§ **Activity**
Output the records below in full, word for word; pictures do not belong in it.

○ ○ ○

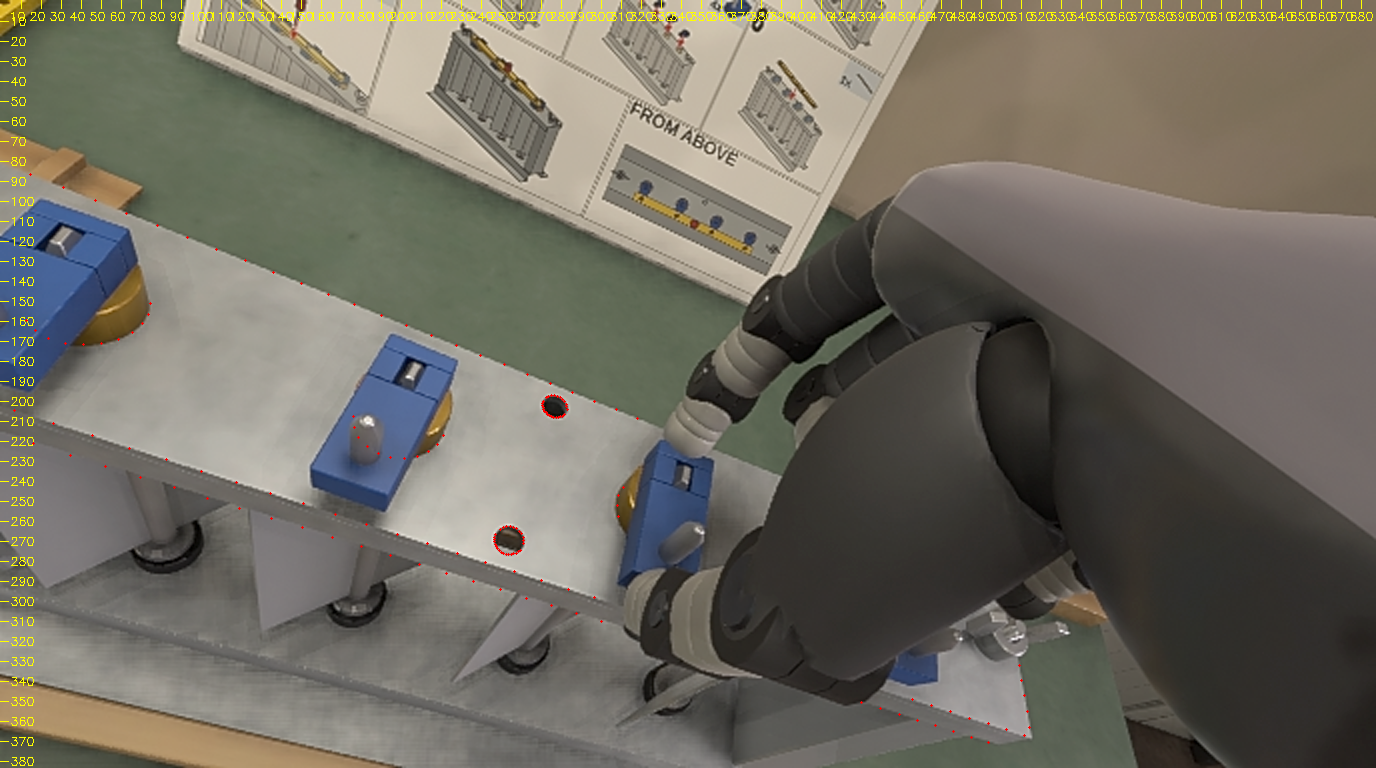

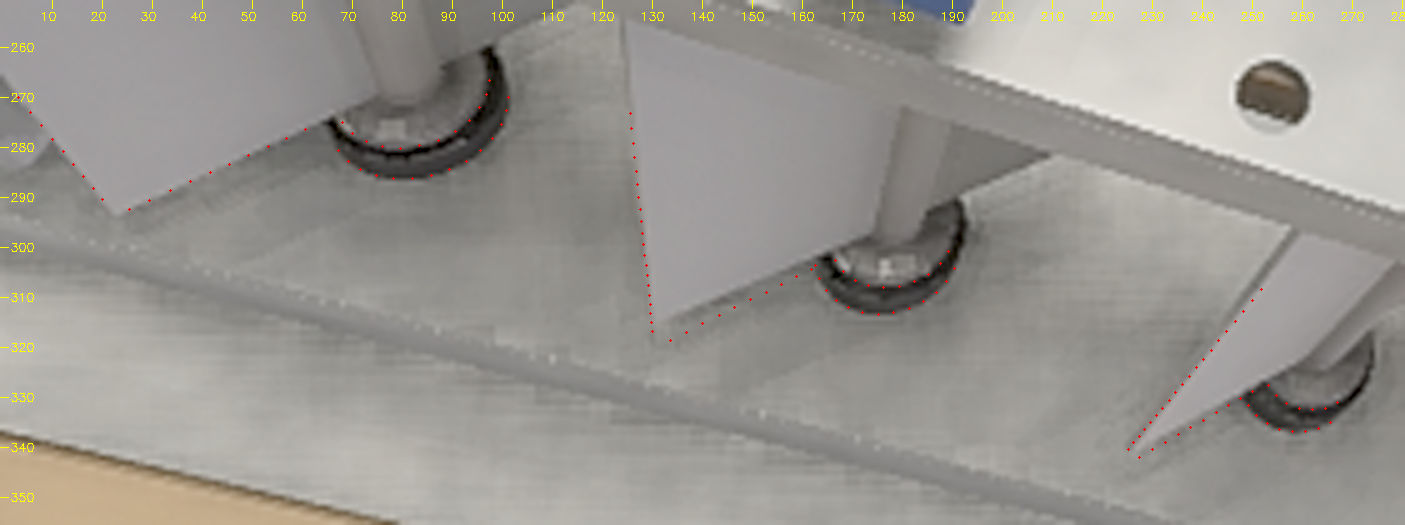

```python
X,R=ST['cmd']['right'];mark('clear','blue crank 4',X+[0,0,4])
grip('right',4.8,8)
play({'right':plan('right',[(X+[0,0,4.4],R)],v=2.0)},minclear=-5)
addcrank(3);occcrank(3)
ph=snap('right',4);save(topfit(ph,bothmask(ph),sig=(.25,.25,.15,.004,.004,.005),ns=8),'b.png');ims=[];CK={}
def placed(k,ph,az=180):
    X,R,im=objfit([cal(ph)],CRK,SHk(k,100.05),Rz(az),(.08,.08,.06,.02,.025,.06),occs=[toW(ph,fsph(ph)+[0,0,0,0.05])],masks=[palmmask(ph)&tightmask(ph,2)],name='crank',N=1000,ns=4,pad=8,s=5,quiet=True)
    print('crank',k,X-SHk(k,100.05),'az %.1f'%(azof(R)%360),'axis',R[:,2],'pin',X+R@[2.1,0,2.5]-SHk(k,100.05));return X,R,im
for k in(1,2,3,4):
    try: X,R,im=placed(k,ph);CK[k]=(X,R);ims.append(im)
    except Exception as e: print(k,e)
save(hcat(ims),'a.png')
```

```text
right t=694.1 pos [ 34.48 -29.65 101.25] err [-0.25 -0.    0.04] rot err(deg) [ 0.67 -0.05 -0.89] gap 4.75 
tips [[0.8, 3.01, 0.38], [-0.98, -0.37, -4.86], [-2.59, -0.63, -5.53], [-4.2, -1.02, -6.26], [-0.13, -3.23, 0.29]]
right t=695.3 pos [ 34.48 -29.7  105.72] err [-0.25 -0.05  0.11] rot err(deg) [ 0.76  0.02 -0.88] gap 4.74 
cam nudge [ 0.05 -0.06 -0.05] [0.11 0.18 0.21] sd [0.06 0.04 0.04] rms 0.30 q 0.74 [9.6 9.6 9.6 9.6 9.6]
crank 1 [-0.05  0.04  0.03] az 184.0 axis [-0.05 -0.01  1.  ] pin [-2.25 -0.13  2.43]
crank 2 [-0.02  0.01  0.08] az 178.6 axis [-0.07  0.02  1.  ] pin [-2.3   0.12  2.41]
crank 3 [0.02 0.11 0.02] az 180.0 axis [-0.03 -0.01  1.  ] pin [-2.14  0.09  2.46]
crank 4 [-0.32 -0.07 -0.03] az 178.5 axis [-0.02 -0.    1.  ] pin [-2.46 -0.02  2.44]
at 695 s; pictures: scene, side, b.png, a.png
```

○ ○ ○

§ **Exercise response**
```python
X,R=ST['cmd']['right'];mark('clear','blue crank 4',X+[0,0,4])
grip('right',4.8,8)
play({'right':plan('right',[(X+[0,0,4.4],R)],v=2.0)},minclear=-5)
addcrank(3);occcrank(3)
ph=snap('right',4);save(topfit(ph,bothmask(ph),sig=(.25,.25,.15,.004,.004,.005),ns=8),'b.png');ims=[];CK={}
def placed(k,ph,az=180):
    X,R,im=objfit([cal(ph)],CRK,SHk(k,100.05),Rz(az),(.08,.08,.06,.02,.025,.06),occs=[toW(ph,fsph(ph)+[0,0,0,0.05])],masks=[palmmask(ph)&tightmask(ph,2)],name='crank',N=1000,ns=4,pad=8,s=5,quiet=True)
    print('crank',k,X-SHk(k,100.05),'az %.1f'%(azof(R)%360),'axis',R[:,2],'pin',X+R@[2.1,0,2.5]-SHk(k,100.05));return X,R,im
for k in(1,2,3,4):
    try: X,R,im=placed(k,ph);CK[k]=(X,R);ims.append(im)
    except Exception as e: print(k,e)
save(hcat(ims),'a.png')
```

```text
right t=694.1 pos [ 34.48 -29.65 101.25] err [-0.25 -0.    0.04] rot err(deg) [ 0.67 -0.05 -0.89] gap 4.75 
tips [[0.8, 3.01, 0.38], [-0.98, -0.37, -4.86], [-2.59, -0.63, -5.53], [-4.2, -1.02, -6.26], [-0.13, -3.23, 0.29]]
right t=695.3 pos [ 34.48 -29.7  105.72] err [-0.25 -0.05  0.11] rot err(deg) [ 0.76  0.02 -0.88] gap 4.74 
cam nudge [ 0.05 -0.06 -0.05] [0.11 0.18 0.21] sd [0.06 0.04 0.04] rms 0.30 q 0.74 [9.6 9.6 9.6 9.6 9.6]
crank 1 [-0.05  0.04  0.03] az 184.0 axis [-0.05 -0.01  1.  ] pin [-2.25 -0.13  2.43]
crank 2 [-0.02  0.01  0.08] az 178.6 axis [-0.07  0.02  1.  ] pin [-2.3   0.12  2.41]
crank 3 [0.02 0.11 0.02] az 180.0 axis [-0.03 -0.01  1.  ] pin [-2.14  0.09  2.46]
crank 4 [-0.32 -0.07 -0.03] az 178.5 axis [-0.02 -0.    1.  ] pin [-2.46 -0.02  2.44]
at 695 s; pictures: scene, side, b.png, a.png
```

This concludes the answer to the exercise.